If you have strong opinions to not alter the mathematical sanctity of prime factorization and prefer to delegate logic to their responsible areas, I'm definitely with you on that. But this is one simple tweak that would make our life a lot easier with D3 plotting, as we will now discuss in the next section.

(back to contents)

## D3

Please refer to the draw.js file for function referenced throughout this section.

Jason Davies has implemented a recursive solution in D3 for this problem, which recursively calls the D3 draw function on subplots to rescale, transform and translate SVGs to achieve the desired visualization.
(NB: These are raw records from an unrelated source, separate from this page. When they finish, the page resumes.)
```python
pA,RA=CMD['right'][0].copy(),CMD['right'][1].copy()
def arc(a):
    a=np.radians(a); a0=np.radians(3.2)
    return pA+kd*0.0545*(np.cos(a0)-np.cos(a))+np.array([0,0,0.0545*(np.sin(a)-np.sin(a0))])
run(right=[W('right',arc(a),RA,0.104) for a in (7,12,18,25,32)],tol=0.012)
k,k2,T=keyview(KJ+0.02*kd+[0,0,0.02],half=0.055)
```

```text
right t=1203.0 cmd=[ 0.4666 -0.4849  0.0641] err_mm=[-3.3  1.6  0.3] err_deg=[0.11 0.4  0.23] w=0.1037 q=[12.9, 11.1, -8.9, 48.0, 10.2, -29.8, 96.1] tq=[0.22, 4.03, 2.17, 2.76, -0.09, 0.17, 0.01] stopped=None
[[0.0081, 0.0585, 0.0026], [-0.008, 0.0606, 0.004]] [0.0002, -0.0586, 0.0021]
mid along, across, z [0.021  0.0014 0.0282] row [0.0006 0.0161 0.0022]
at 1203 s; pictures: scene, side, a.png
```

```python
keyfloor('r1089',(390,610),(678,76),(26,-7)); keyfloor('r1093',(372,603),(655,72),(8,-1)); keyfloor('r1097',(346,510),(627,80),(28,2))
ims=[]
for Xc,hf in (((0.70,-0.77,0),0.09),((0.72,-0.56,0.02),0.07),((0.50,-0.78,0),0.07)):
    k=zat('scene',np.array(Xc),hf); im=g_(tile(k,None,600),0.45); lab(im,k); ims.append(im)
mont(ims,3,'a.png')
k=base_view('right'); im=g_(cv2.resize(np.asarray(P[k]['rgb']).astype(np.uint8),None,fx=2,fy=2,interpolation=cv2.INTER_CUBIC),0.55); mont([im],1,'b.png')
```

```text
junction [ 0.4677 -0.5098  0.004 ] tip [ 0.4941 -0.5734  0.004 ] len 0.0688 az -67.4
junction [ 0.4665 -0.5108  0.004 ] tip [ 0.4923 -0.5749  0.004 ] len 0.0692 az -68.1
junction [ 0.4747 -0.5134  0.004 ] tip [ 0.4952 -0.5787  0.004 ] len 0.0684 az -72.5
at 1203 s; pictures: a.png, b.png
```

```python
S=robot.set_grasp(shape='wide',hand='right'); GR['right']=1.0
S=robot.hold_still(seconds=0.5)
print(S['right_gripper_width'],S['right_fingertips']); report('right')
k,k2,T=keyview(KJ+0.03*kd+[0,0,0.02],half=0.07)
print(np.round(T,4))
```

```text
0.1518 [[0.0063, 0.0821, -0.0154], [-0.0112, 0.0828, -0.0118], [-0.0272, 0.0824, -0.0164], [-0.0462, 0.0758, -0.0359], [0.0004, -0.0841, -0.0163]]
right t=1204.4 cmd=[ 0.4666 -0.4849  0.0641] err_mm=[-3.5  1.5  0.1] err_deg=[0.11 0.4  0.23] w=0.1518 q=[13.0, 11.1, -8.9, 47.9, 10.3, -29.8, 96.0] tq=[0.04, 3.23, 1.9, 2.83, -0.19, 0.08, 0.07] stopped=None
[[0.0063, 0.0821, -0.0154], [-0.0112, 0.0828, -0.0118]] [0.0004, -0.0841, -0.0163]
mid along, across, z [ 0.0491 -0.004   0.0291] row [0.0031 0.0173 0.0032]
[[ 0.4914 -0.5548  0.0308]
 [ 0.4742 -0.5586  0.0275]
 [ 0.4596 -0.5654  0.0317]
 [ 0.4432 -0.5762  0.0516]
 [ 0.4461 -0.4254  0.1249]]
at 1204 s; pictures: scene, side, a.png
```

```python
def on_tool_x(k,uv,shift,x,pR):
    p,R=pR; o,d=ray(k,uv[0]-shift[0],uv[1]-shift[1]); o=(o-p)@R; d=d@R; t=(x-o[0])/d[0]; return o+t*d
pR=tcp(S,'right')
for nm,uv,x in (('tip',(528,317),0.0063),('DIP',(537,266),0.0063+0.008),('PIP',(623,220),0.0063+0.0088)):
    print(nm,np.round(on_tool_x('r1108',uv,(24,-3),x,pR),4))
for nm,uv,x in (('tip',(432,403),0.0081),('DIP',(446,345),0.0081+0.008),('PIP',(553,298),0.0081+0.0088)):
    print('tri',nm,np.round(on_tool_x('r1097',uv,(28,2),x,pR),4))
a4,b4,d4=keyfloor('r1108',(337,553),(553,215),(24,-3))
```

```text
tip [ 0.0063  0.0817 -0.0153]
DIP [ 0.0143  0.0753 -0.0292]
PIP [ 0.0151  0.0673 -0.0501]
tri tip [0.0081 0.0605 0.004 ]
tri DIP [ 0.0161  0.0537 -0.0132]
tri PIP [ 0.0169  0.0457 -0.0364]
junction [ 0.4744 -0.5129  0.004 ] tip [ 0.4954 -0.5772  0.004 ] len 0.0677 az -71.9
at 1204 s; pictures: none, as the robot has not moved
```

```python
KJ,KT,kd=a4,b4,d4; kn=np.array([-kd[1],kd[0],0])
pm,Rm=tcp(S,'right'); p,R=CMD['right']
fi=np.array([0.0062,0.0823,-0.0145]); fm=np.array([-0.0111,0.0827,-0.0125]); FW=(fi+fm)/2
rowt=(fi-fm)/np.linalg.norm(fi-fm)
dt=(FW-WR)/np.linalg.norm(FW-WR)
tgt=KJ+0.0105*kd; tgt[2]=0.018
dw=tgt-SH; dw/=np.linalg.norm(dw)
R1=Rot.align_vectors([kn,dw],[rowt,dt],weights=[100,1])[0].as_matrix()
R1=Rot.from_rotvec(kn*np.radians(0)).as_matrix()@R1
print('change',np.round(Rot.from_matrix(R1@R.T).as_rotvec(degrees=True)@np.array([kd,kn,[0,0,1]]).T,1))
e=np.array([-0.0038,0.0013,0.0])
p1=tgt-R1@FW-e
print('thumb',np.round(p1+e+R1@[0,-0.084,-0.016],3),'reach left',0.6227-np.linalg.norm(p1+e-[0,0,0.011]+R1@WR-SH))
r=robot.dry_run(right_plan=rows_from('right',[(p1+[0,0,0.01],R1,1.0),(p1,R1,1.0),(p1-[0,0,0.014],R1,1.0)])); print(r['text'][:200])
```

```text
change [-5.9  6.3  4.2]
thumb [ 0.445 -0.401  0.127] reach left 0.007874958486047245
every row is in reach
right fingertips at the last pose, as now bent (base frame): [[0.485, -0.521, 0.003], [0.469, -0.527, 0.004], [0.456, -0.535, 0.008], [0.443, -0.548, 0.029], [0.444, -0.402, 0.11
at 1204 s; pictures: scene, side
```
His implementation is elegant and simple to understand, but has a slight drawback on restrictive animation of individual points and transitions.

I wanted to mimic the effect created by Stephen Von Worley, which means that I have to generate all the data and its attributes to allow D3 to work its transition magic on new and old data states.

The ultimate challenge with this approach is to implement a way to describe the geometry, position, size, and angles of all the points from an array of prime factors.

### Generating points

In this section, I will assume complete implementation of D3 visualization components (described in the next section) in order to provide a basis to focus the discussion solely on pseudocode and design of the function `generatePoints`. `generatePoints` in turn guarantees a dataset of `point` objects that D3 can rely on for visualization.

The first thing before we start is to ask what does D3 fundamentally require to do its job?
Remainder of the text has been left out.